Every organization is in the information business; most work centers around organizing , governing, and distributing information.
Sometimes the information itself is the end product: content, whether streaming videos or articles on a website, needs to be organized so that people can find what they’re looking for. The same applies to products: digital environments have to store and display a ton of information about things you can purchase online (basically: anything). Because, in short, you can’t buy what you can’t find.
Internally, as well, organizations have lots of information to govern and distribute: sales materials, marketing content, and internal-facing websites and intranets with information for employees—not to mention the massive volumes of documents generated by daily operations and other projects. And the more information you have (depending on the type) the greater your potential risk of liability for security, privacy, and compliance.
Many businesses, otherwise excellent at what they do, struggle to realize that information management is a core business competency that requires the full support of the organization, like any valuable organizational asset. This includes executive support and strategy, staffing, technology, governance and maintenance, and organizational alignment.

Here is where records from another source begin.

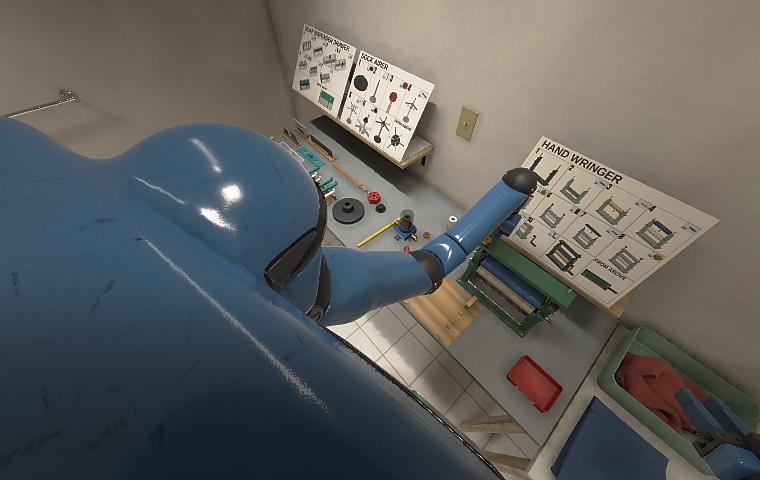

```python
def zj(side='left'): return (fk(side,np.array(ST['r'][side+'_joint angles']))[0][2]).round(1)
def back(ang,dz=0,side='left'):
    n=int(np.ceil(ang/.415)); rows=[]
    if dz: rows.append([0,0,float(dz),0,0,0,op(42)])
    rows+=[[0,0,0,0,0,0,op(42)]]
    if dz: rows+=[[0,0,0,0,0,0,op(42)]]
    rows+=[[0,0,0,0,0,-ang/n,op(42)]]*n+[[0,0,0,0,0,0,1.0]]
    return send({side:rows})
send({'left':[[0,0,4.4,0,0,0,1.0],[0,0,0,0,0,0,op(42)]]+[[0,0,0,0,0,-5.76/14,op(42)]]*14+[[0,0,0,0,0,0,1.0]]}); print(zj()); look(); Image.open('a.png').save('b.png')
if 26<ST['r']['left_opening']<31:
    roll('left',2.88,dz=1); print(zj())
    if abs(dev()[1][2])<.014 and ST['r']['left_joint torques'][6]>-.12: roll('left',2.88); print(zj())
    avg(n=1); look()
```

Leading and Trailing Indicators of Information Problems
Bad information-seeking experiences are, as Factor’s Gary Carlson has written previously, a trailing indicator of deeper information and organizational problems.
The concepts of leading and trailing indicators are borrowed from economics, and applied widely in business. Some trends and metrics, called leading indicators, are predictive of what’s going to happen in the near future. They can be applied to any number of scenarios: a global airborne pandemic might mean that you want to stock up on (or ramp up production of) face masks, for example.
Trailing, or lagging, indicators are measures of the effects of past choices: they show the results of previous efforts. Using COVID again as an example, by the time hospitalizations are rising, and there is time to measure and report this data, a new wave of cases is already here.
Conventional wisdom holds that leading indicators change rapidly and are difficult to quantify (there is little data available), whereas trailing indicators are relatively easy to measure (there is data) but hard to change.
The Issue Is Rarely the Issue
Information problems, exemplified by, but not limited to, information-seeking problems like search, seem therefore like classic trailing indicators. There is much supporting data available (e.g., website sales or traffic is down; employees can’t find anything on the intranet) but improving search is fundamentally difficult.
This is complicated by the fact that, at many organizations, information problems are viewed as IT problems. (“Search is broken!”)
Buying a new CMS or search application, or throwing money at unexplainable AI-based solutions (“ChatGPT will solve everything!”), does little to address the core problem: it takes dedication and resources to build and maintain an information layer built on solid foundations.
That’s why we like to say: the issue is rarely the issue.
It takes work to improve information-seeking experiences, but it can be done; it starts with a solid foundation and a commitment to being in the information business.